Amahl woke early the next morning to the sound of digging. The old man was in the backyard, shoveling dirt onto three shallow graves. In the kitchen, the counters were piled high with golden nuggets. Amahl was more disgusted with the old man that ever before. He moved some of the gold out of the way so he could make some coffee and think about what he should do. After his second cup of coffee, Amahl came to a decision. He decided that he would have eggs and bacon for breakfast instead of his traditional cold gruel. What could the old man say? The house was full of gold now, and Amahl could always threaten to go to the authorities. Amahl was in such a good mood that he decided to limp out into the backyard on his crutches and whack the old man on the head with a particularly large gold nugget. Once outside, however, Amahl saw that the backyard was empty, except for the three fresh graves. Without thinking about it, Amahl threw the golden nugget onto one of the graves.
“Sorry the old man killed you,” he said, “He’s a real aberration” (same etymology as previous usage; see Ch. 1). Suddenly the Night Visitors, looking pale and hung-over in the daylight, stepped from around the side of the house. Amahl recoiled in shock and surprise.
“I thought the old man had killed you!” he cried out.
“Oh no,” said one of the Night Visitors.
“Then who is buried here?” Amahl asked, pointing to the fresh graves.

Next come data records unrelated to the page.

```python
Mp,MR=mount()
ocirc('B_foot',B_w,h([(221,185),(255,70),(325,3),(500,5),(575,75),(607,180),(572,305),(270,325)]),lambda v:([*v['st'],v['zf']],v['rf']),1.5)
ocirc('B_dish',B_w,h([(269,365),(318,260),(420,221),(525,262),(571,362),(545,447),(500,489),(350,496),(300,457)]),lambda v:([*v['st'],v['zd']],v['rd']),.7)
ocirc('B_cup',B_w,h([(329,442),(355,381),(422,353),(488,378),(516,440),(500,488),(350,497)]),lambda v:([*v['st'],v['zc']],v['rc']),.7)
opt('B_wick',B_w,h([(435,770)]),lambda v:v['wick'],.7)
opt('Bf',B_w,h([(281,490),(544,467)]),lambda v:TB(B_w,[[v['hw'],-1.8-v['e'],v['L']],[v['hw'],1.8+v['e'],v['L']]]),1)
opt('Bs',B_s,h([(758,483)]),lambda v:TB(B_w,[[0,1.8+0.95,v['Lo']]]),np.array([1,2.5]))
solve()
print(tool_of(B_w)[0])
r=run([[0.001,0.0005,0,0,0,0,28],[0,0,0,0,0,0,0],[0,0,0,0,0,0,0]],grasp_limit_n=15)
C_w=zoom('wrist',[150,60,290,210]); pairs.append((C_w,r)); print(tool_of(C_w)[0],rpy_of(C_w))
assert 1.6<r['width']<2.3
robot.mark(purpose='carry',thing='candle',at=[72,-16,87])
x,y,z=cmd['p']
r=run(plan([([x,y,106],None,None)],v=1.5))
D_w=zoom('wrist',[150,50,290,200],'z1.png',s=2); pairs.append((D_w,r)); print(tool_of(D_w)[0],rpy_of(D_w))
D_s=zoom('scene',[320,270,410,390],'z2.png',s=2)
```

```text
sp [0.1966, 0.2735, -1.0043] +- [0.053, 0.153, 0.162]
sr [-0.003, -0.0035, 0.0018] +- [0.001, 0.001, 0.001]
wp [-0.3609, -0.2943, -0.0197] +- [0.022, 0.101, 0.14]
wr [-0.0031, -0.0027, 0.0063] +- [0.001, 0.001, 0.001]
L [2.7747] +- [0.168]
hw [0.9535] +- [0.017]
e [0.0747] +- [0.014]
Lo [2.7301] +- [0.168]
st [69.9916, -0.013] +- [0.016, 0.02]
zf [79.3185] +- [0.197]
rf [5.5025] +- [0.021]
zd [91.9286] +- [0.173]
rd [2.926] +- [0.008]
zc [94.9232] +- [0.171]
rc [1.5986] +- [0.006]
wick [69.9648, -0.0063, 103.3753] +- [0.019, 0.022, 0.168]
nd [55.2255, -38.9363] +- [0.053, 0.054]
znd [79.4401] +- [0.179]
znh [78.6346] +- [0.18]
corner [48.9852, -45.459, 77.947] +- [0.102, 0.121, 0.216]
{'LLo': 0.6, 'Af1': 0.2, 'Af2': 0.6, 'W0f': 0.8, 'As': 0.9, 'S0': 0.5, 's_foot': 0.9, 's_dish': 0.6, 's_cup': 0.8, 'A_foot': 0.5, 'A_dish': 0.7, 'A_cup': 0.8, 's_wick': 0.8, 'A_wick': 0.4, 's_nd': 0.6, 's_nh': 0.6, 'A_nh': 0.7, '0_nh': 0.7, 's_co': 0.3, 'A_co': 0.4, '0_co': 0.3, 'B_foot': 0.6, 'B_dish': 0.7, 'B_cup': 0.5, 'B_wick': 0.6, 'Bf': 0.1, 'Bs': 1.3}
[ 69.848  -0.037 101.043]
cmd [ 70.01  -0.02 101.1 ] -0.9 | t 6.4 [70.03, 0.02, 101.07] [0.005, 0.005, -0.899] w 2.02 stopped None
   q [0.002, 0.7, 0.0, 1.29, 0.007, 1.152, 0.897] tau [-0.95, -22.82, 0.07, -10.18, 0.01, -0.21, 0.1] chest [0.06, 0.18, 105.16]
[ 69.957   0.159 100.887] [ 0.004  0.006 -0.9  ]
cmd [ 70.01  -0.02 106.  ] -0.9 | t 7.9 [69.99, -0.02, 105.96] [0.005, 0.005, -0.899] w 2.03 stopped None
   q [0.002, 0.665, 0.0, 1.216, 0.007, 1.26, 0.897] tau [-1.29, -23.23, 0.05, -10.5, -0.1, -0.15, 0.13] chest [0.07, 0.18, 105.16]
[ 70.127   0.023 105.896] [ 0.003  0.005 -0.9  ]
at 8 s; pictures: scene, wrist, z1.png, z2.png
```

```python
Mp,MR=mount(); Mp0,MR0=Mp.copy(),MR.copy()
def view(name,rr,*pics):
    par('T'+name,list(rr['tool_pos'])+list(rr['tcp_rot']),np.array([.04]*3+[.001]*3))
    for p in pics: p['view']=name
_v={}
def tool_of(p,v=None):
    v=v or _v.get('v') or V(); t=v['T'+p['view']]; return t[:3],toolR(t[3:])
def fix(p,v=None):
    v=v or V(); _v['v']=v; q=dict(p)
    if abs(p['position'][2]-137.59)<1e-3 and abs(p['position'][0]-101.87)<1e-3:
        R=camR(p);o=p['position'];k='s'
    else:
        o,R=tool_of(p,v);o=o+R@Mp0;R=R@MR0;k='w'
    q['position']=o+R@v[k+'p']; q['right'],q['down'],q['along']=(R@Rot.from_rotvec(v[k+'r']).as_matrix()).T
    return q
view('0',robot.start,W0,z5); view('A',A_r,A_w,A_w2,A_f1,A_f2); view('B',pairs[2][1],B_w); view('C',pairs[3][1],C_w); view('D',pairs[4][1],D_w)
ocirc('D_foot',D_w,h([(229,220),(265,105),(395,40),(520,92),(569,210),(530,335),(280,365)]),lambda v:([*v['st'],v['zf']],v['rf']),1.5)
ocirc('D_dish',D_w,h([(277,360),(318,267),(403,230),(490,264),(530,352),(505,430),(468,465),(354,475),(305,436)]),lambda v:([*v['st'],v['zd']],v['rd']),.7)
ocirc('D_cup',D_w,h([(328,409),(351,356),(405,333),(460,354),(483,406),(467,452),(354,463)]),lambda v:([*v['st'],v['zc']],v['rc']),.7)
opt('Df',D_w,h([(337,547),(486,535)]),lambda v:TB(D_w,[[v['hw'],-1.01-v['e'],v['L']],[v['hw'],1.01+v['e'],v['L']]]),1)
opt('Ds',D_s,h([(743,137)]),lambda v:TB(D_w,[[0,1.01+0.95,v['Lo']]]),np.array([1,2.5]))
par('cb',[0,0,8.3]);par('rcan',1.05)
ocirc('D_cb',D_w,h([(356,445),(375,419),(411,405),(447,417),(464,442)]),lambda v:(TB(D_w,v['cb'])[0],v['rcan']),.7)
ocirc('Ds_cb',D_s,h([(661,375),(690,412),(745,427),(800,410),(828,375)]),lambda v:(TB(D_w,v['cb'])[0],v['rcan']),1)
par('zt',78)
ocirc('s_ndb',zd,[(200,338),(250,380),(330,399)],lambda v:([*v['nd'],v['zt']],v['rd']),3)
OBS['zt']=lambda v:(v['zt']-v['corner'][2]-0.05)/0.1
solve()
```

“Last night we ate the donkey, the sheep, and the pig,” said one of the Night Visitors. “We asked the old man to bury what was left of their carcasses, out of respect.”
“What about the monkey?”
“Who the fuck would eat a monkey?” exclaimed one of the Night Visitors. (Translation note: The word “fuck” is used here instead to fully convey the subtextual urgency of the exclamation.)
Chapter 4
Departure of the Night Visitors.
As reward for his obvious concern about their well-being, the Night Visitors presented Amahl with several generous gifts before departing to resume their quest for the Messiah. These gifts included: 1) forceful apprehension, trial, and conviction of the old man for child abuse and extreme public grotesquerie, 2) twelve golden nuggets representing the twelve months of the year, and 3) a case of Vioxx, the arthritis medicine manufactured by Merck that was removed from the market due to safety concerns. Within two days of starting to take Vioxx, Amahl found that he was no longer cripple, and soon landed a high paying job at the local penitentiary, where he enjoyed taunting and torturing the incarcerated old man for years to come, until his (Amahl’s) sudden untimely death from coronary arrest.
Translators’ Afterword:
The mention of Southern Comfort and the arthritis medicine Vioxx in this 12th century manuscript has led some scholars to question its authenticity. Other scholars, however, feel that this supports the long-held belief that the Night Visitors were either extraterrestrials or time-travelers. There is also a small group of influential academics who claim to have evidence that the Night Visitors were, in fact, the infamous scientific team of Sherman and Mr. Peabody, whose time-traveling expeditions have been depicted in the Peabody’s Improbable History series of historical documentaries. The proponents of the “Sherman and Peabody” theory have yet to produce their evidence or explain the obvious references to the presence of three, not two, Night Visitors.